Circa’s draft proposition booklet is three pages, both sides covered with options. Many are player props, a draft spot where particular youngsters might be drafted, with corresponding Over and Under prices.

Florida tight end Kyle Pitts is 5½, an Over price of +140 (risk $100 to win $140), Under at -175. He will be of further interest to us.

Will the Bears’ first pick be an offensive lineman? Yes is +150, No -190. Who will draft Gators quarterback Kyle Trask? At +650, the Bears and Patriots are the favorites.
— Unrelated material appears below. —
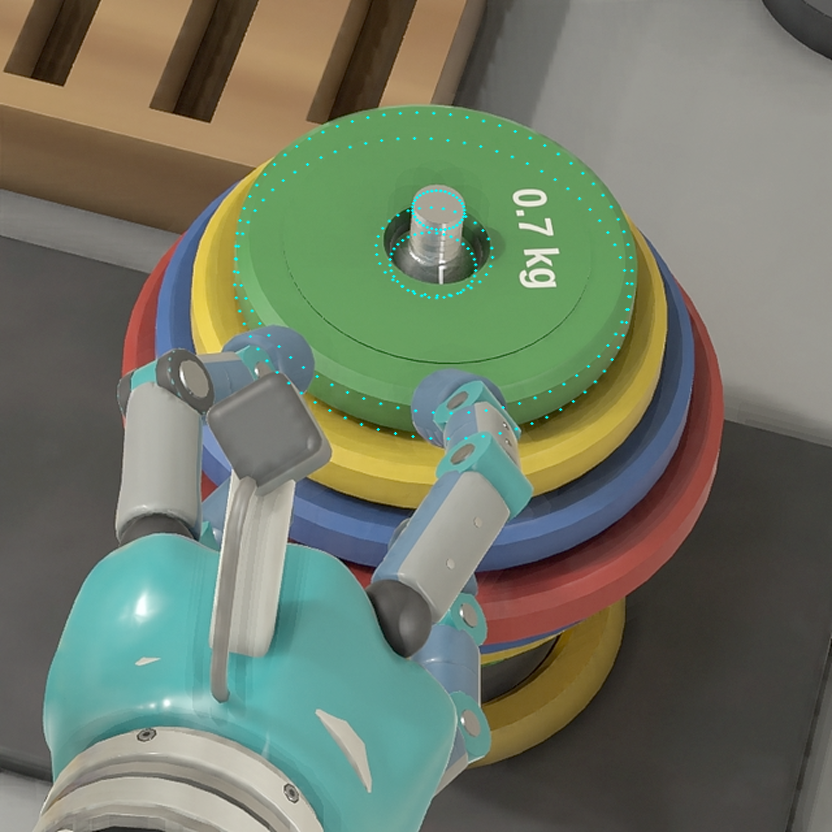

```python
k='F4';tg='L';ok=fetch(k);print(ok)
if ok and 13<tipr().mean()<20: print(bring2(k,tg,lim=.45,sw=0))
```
The two Circa options that had moved the most, Benson told me Tuesday, were Texas A&M quarterback Kellen Mond (draft position of 170½ to 91½) and Stanford quarterback Davis Mills (140½ to 68½).

“The player props on draft position are what we’ve written the most amount of tickets on,” Benson said. “Most of the moves we’ve taken early have been on Unders, with quarterbacks, and some wide receivers and offensive linemen.”

At No. 1, it’s a given that new Jaguars coach Urban Meyer will nab Clemson quarterback Trevor Lawrence.

Of the insiders and former scouts with whom Long Island handicapper Tom Barton has spoken, many believe Lawrence possesses more talent, at this stage, than John Elway, Peyton Manning and Andrew Luck.

With the Bears, Barton is in an odd position. He gathers information, which he dispenses on his syndicated SportsGarten radio show and bets accordingly, with profit the sole aim for his clients and him. Yet, the native New Yorker also is a lifelong Bears fan, since Jim McMahon, Sweetness and the Fridge.

“I hope they pick an offensive lineman, a tackle with attitude” in the first round, Barton said. “It’s a deep wide receiver draft and I think they can wait on one of them. I want the offensive lineman.”

Barton bet Over ½ on running backs taken in the first round, so anyone who thinks one will be selected should follow suit. He’s confident both Najee Harris of Alabama and Travis Etienne of Clemson will be among the first 32 picks.

For first-round quarterbacks, William Hill has set 5½ as the number, Over at +350, Under -430. There’s Lawrence first, then — in no order, Barton said — Trey Lance (North Dakota State), Justin Fields (Ohio State), Mac Jones (Alabama) and Zach Wilson (BYU).

Barton is on Over, for another favored wager, as he predicts either Mills or Trask going in the first round.

CONNECTING DOTS

The intriguing figure of the draft might be the Gators’ 6-6, 240-pound Pitts, whom Conner Streeter, the alias of a professional offshore bettor and former collegiate football player, calls “a freak athlete.”

In pondering why the 49ers moved up nine spots, to No. 3 overall, Streeter said this draft is not comprised of three generational quarterbacks. To guarantee getting one might justify dealing two future first-round picks and a third-rounder.

“That’s insane,” Streeter said, “unless you think you have identified a once-in-a-lifetime talent.”

Perhaps 49ers coach Kyle Shanahan does seek the draft’s third-best quarterback. But Streeter said maybe that generational figure is Pitts, who would pair with standout tight end George Kittle.

That could mirror the Patriots’ effective Rob Gronkowski-Aaron Hernandez scheme from 2010-12. Those Patriots won 39 of 48 regular-season games, but losing their lone Super Bowl.

With receivers Deebo Samuel and Brandon Aiyuk, Streeter envisions a dynamic double-team-proof receiving corps. Several outlets have Pitts going fourth to Atlanta, so Under 5½ on him presents another keen wager.

“Ridiculous talent,” Streeter said. “Maybe the Niners have positioned themselves to do something nobody would expect. Which, when you connect the dots, would be Pitts.”